Hugo Lloris, toujours aussi inefficace sur pénalty (il n’en a arrêté que deux sur 20, et reste sur 16 échecs consécutifs depuis 2013), est responsable du premier qui aurait pu lui coûter un carton rouge. Les Bleus ne gagneront le tournoi que si leur gardien se met au niveau qui était le sien en 2018. Pour l’instant il est plutôt à celui de 2010 ou de 2012. Derrière, Jules Koundé a été en grande difficulté sans rien apporter offensivement, ce qui est sa qualité première.

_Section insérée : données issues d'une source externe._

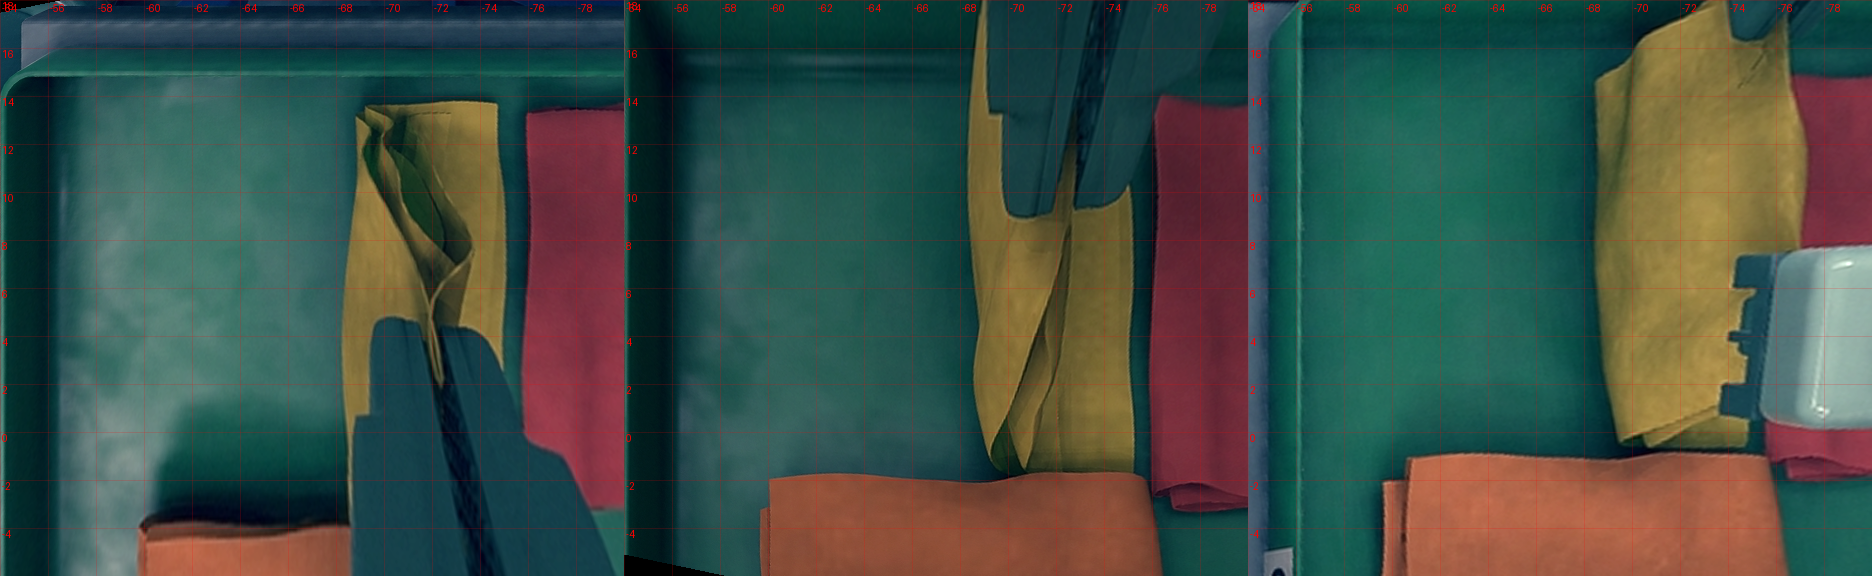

Raphaël Varane a semblé très fébrile en première mi-temps, avec notamment une tête en cloche dans la surface qui a permis à Ronaldo de tenter une volée, heureusement hors cadre. Corentin Tolisso a souffert au milieu et a été logiquement remplacé, alors qu’Antoine Griezmann a été meilleur à la récupération qu’à la construction, ce qui n’est pas bon signe.
Kylian Mbappé a manqué un tête à tête devant Rui Patricio sur une ouverture de Pogba à la 17e. Il a un peu disparu en deuxième mi-temps alors que des espaces s’ouvraient. Dommage.
Quelles sont les attentes pour le prochain match ?
Ce sera un huitième à priori facile lundi prochain contre la Suisse qui n’a pas montré grand chose jusqu’à présent (nul contre Galles, large défaite face à l’Italie et victoire contre une faible Turquie) mais qui n’aura rien à perdre, contrairement aux Bleus. Ces derniers n’ont perdu qu’une fois en huitièmes de finale et c’était en 1934 contre l’Autriche. Depuis ils ont enchainé sept victoires, même si en 1998, où ça semblait également facile contre le Paraguay, ils avaient sué sang et eau à Lens et ne s’en étaient sortis que par un but en or.
On n’oubliera pas non plus que le quatrième match du tournoi, central dans une compétition qui en compte sept, permet souvent de changer de dimension : c’était notamment le cas en 2006 contre l’Espagne (3-1 après avoir été mené), en 2016 face à l’Irlande (2-1 après avoir encaissé un pénalty d’entrée) et en 2018 contre l’Argentine (4-3 après avoir été mené 1-2). C’est ce qu’il faudra, lundi à Bucarest, pour aborder un peu plus sereinement les lacets qui mènent à la victoire finale. Pour l’instant on en est loin.